Differential Forms - Algebraic Point of View If $U$ is an open subset of $\mathbb{R}^n$ we can define "differential forms on $U$" to simply be the exterior algebra generated by smooth maps $\mathcal{C}^{\infty}(U,\mathbb{R})$ and the symbols $d_1,d_2,...,d_n$ which satisfy the anti-commutative properties. 
Is there an analogue that works for an $n$-dimensional manifold? I am familiar with the notion of a differential form as being an $n$-covector on the tangent space, ... ect. But this is a partially geometric definition, it invokes thinking of tangent vectors, and requires us to think of a differential form as acting on those tangent vectors. However, in the above paragraph, we could define differential forms from a purely algebraic way. 
If $M$ is a manifold which has an atlas consisting of just one chart then we can define, likewise, the differential forms of $M$ to simply be the same exterior algebra but generated by smooth maps $\mathcal{C}^{\infty}(M,\mathbb{R})$ instead. What approach would one take for a more general manifold? Is there even such an approach? I looked at the book by Bott and Tu, and it appears they are trying to do something like that in the early pages, but I do not quite see how they define it algebraically.   

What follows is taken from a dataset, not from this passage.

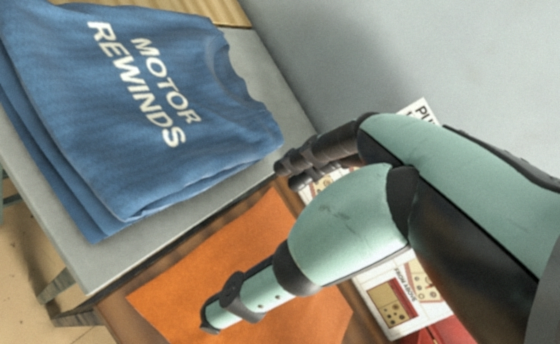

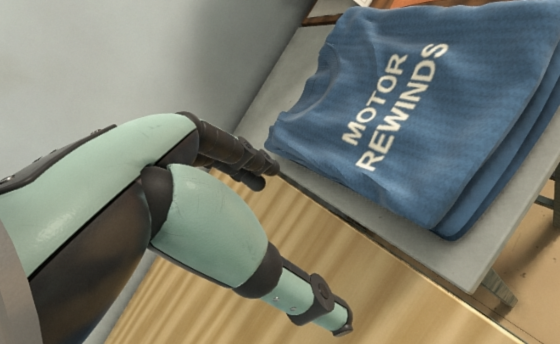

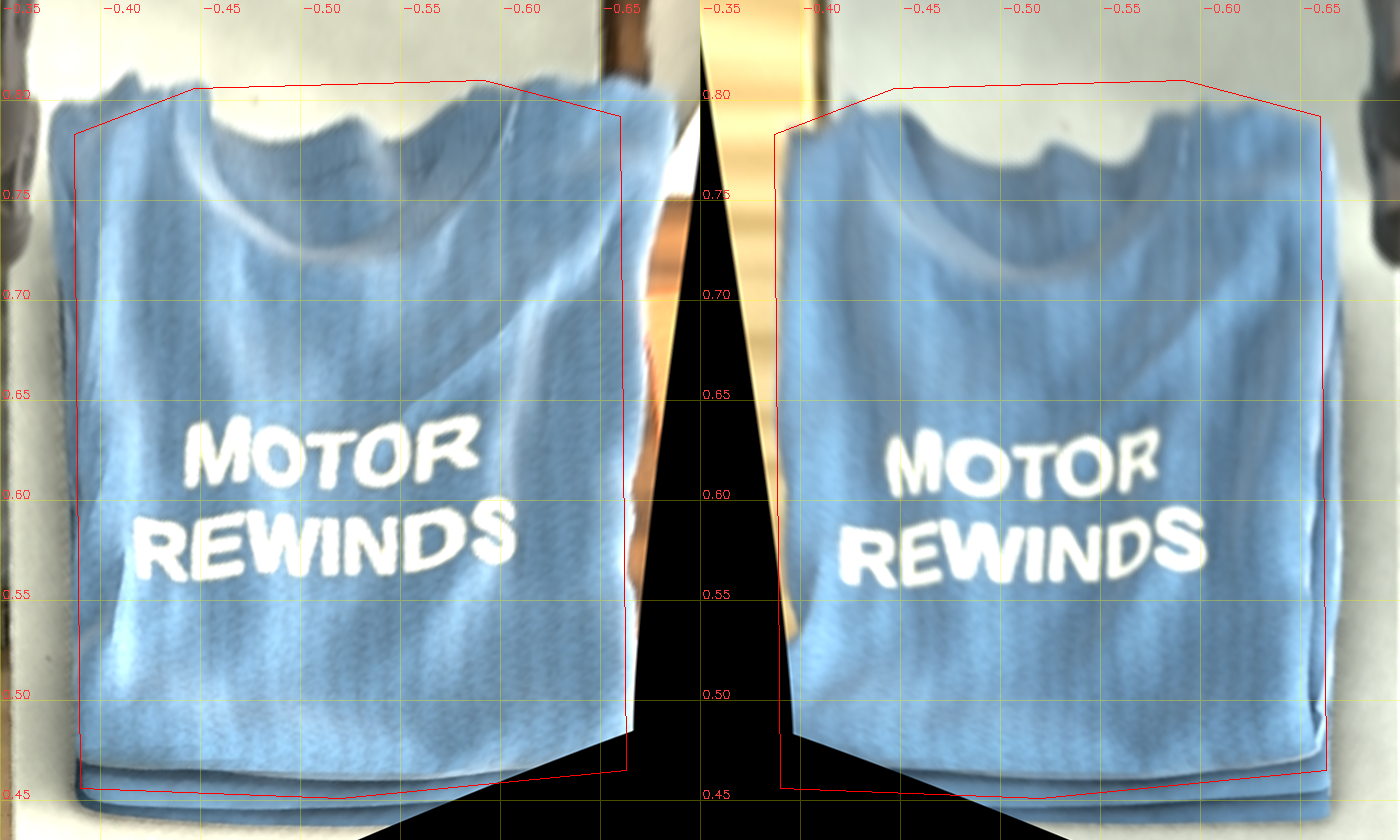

 A: I depends on what you mean by algebraic. Suppose that $M$ is a manifold (but you can also pick something more general - for instance differentiable space in the sense of R.Sikorski). Now consider the $\mathbb{R}$-algebra $C^{\infty}(M)$ of smooth functions on $M$ and define 
$$\Theta_M = \big\{d:C^{\infty}(M)\rightarrow C^{\infty}(M)\,\big|\,d\mbox{ is }\mathbb{R}\mbox{-linear and satisfies Leibniz rule}\big\}\subseteq \mathrm{Hom}_{{Vect}(\mathbb{R})}\left(C^{\infty}(M),C^{\infty}(M)\right)$$
Recall that the Leibniz rule is
$$d(f\cdot g) = f\cdot d(g) + g\cdot d(f)$$
for every $f, g\in C^{\infty}(M)$. Now you can check that $\Theta_M$ is a $C^{\infty}(M)$-submodule of $\mathbb{R}$-linear maps $\mathrm{Hom}_{Vect(\mathbb{R})}\left(C^{\infty}(M),C^{\infty}(M)\right)$ and it can be identified with global vector fields on $M$, because smooth functions can be "differentiated" along vector fields. Now define $C^{\infty}(M)$-module
$$\Omega^1_M = \mathrm{Hom}_{C^{\infty}(M)}\left(\Theta_M, C^{\infty}(M)\right)$$
of 1-differential forms and finally
$$\Omega^n_M = \bigwedge^n \Omega^1_M$$